Single cell suspensions were stained with tetramer at a final concentration of 10 nM for 1 h at room temperature, and then magnetically enriched as described in detail (Legoux and Moon, 2012; Moon et al., 2007). For intracellular cytokine staining, tetramer-based cell enrichment was not used. Instead, total CD4+ T cells were isolated (Miltenyi) from draining lymph nodes of day 7 immunized mice and restimulated in vitro for 2h at 37°C with 50 ng/mL PMA (Sigma), 500 ng/mL ionomycin (Sigma), and 10 µg/mL brefeldin A (Sigma). The cells were then surface stained with tetramer and antibodies, washed, and then fixed, permeabilized, and stained for intracellular cytokines using the Cytofix/Cytoperm kit (BD Biosciences). For Ki67 expression analysis, pooled spleen and lymph node cells from 1 immunized or 2–3 naive mice were fixed and permeabilized using the Foxp3 Fixation/Permeabilization kit (eBioscience) prior to Ki67 antibody staining. Helios staining was performed with the same kit. 7–9 color flow cytometry was performed on an LSRII or Fortessa (BD Immunocytometry Systems). Data was analyzed with FlowJo software (Treestar). All antibodies were purchased from BioLegend, eBioscience, BD Pharmingen, or Life Technologies.

T cell Transfers

Total CD4+ T cells from the pooled spleen and lymph nodes of WT or Cre mice were magnetically purified (Miltenyi) and ~2 × 107 were transferred intravenously into CD45.1 or CD45.2 congenic Smarta mice, where ~3 × 106 cells stably engrafted. For Treg transfer experiments, total CD4+ CD25+ T cells from the pooled spleen and lymph nodes of WT or Cre mice were magnetically purified (Miltenyi) and ~4 × 106 were transferred intravenously into CD45.1 or CD45.2 congenic WT mice, where ~106 stably engrafted. Recipient mice were then immunized the next day, and host Cre:I-Ab-specific CD4+ T cells were isolated and analyzed 7 days later.

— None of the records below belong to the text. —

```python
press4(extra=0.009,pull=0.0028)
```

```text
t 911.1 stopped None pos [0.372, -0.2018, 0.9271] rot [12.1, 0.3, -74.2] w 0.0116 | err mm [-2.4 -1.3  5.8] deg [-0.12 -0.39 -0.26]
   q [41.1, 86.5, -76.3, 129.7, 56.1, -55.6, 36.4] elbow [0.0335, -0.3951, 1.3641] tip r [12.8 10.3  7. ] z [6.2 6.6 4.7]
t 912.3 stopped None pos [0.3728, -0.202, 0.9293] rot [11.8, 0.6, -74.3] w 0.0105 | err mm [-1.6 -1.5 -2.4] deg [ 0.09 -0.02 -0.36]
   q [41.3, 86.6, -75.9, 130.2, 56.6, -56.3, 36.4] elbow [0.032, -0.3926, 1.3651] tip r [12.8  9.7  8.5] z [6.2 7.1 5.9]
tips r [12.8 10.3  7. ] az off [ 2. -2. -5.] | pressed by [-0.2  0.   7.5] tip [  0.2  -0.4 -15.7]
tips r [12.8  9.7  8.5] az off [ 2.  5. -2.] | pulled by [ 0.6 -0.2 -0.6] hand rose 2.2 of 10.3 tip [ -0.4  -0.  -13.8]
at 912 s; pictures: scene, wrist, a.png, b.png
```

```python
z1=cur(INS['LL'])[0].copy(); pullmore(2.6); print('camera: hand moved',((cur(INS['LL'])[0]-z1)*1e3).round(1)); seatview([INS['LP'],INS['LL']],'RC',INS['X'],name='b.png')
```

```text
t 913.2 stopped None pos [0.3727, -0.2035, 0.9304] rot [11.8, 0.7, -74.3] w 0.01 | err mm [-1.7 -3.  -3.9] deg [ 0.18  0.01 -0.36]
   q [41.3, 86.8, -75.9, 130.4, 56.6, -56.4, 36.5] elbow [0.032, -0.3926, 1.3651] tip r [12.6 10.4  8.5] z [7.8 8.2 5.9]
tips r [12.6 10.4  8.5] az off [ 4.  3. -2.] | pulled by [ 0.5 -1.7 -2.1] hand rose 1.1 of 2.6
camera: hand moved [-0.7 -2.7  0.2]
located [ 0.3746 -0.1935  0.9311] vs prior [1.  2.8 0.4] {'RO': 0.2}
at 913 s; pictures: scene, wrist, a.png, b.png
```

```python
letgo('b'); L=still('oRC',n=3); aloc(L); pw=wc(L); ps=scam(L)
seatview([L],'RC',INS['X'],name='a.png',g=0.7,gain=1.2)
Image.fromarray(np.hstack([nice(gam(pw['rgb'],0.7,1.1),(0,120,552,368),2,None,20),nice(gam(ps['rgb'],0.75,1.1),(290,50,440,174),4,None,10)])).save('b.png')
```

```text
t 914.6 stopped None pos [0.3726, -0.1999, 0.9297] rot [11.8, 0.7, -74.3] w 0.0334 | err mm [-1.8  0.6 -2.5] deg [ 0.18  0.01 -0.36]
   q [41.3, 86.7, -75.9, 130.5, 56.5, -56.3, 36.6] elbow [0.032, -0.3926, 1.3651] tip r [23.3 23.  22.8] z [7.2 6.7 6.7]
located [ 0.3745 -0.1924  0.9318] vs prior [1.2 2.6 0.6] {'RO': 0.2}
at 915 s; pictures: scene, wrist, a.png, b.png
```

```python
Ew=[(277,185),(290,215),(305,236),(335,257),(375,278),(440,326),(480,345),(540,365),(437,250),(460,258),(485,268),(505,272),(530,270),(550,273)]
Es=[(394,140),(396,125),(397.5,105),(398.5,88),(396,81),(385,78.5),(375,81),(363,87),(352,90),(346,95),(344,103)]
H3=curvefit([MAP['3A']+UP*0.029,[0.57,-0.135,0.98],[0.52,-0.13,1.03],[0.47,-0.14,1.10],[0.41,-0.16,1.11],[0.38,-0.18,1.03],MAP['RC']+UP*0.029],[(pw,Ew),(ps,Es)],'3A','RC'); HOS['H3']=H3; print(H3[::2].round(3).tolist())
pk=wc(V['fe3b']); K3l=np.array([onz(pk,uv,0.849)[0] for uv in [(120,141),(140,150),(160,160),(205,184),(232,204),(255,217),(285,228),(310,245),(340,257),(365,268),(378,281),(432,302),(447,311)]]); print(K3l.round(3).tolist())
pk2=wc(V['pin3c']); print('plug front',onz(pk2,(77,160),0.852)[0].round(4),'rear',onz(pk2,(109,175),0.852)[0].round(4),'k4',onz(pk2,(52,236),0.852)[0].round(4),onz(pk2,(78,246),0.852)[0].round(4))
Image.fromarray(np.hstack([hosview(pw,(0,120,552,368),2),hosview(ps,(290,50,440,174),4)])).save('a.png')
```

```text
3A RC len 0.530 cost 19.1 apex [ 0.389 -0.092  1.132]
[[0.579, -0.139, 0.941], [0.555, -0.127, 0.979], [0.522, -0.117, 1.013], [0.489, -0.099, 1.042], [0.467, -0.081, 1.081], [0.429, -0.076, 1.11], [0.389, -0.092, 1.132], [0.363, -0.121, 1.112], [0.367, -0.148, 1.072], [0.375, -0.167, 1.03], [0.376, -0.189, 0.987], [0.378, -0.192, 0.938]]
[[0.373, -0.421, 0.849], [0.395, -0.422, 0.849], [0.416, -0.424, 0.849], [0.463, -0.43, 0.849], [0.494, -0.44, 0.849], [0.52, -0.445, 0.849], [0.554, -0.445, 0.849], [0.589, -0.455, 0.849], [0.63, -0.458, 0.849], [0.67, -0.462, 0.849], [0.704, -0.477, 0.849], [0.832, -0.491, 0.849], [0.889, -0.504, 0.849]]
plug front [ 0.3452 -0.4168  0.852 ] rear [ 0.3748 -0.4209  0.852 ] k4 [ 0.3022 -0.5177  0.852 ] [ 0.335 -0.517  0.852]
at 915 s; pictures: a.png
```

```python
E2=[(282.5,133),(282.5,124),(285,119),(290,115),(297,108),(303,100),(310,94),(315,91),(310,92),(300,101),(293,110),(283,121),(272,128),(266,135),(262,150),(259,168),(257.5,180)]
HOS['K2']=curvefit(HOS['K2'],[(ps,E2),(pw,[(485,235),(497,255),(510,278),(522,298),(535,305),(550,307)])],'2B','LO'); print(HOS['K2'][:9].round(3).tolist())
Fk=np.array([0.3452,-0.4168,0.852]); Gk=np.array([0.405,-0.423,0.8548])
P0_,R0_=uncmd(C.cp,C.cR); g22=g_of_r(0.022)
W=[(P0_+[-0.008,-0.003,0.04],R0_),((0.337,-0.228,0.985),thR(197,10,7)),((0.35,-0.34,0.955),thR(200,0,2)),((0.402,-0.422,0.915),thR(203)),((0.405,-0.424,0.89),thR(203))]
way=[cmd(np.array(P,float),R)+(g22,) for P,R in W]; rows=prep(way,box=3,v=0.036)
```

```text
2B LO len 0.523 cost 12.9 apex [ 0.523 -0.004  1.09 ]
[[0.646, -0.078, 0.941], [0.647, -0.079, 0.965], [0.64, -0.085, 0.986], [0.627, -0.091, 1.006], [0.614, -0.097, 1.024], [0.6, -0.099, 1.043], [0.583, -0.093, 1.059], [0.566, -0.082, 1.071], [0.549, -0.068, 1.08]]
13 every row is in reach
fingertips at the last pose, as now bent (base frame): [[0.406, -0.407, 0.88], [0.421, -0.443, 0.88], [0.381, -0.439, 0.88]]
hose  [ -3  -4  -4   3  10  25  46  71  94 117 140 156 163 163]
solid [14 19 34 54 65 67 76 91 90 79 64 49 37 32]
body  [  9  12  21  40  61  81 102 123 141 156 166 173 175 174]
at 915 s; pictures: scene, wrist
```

Irradiation Bone Marrow Chimeras

Lethally irradiated (950 rads) WT or Vil-Cre mice were reconstituted intravenously with 107 bone marrow cells from CD45.1 or CD45.2 congenic WT or Foxp3ΔCNS1 mice. Lymphoid tissues from the resulting chimeric mice were harvested 7–8 weeks later for analysis of Cre:I-Ab-specific T cells.

Tissue T cell Isolation

Spleen and lymph nodes were mashed over 100 µm nylon mesh to create single cell suspensions. To prepare single cell suspensions from nonlymphoid tissues, euthanized mice were first perfused with 25 ml PBS. Pancreata were injected with 800 µg/ml collagenase P (Roche) and 40 µg/ml DNase I (Roche), incubated 15 min at 37°C, and mashed over 100 µm nylon mesh. Cells were then centrifuged over a 44/67% Percoll gradient (GE Healthcare) to isolate the lymphocyte-containing fraction. Lungs were incubated with 70 µg/ml Liberase TM (Roche) and 10 mM aminoguanidine (Sigma) in HEPES buffer, digested at 37°C for 30 min, and dissociated with a gentleMACS Dissociator (Miltenyi). Pooled Peyer's patches, small intestine and colon lamina proprias were isolated using a Lamina Propria Dissociation Kit (Miltenyi) followed by a 35/70% Percoll gradient to isolate the lymphocyte-containing fraction.

Supplementary Material

1
2

ACKNOWLEDGMENTS

We thank L. Yen, A. Han, and J. Im for assistance with mice and tetramers, C. Luo and R. Mylvaganam for assistance with flow cytometry, F. Marangoni for advice on irradiation bone marrow chimeras, M. Byrne for advice on quantitative RT-PCR, M. Jenkins and J. Mclachlan for advice on epitope mapping, B. Fife for advice on pancreas preps, M. Pepper for advice on lung preps, A. Rudensky for support with Foxp3ΔCNS1 mouse experiments, and R. Anthony, T. Mempel, and A. Luster for critical review of the manuscript. This work was supported by the Philippe Foundation (to F.P.L.), the National Institutes of Health (R01 AI100934, R01 AI087830, and R21 AI112186 to S.S.W.; U19 AI095261, P30 DK043351, and R01 AI107020 to J.J.M.), the Burroughs Wellcome Fund (to S.S.W.), and the William F. Milton Fund (to J.J.M.).

Footnotes

Publisher's Disclaimer: This is a PDF file of an unedited manuscript that has been accepted for publication. As a service to our customers we are providing this early version of the manuscript. The manuscript will undergo copyediting, typesetting, and review of the resulting proof before it is published in its final citable form. Please note that during the production process errors may be discovered which could affect the content, and all legal disclaimers that apply to the journal pertain.

SUPPLEMENTAL INFORMATION

Supplemental Information includes six figures and Supplemental Experimental Procedures and can be found with this article online at

AUTHOR CONTRIBUTIONS

F.P.L., J.B.L., and J.J.M. designed the research. F.P.L., J.B.L., A.W.C., S.D., J.E., and J.J.M. performed the experiments. S.D., T.J.M., T.S., and S.S.W. contributed reagents. F.P.L., J.B.L., S.S.W., and J.J.M. analyzed data. F.P.L. and J.J.M. wrote the manuscript.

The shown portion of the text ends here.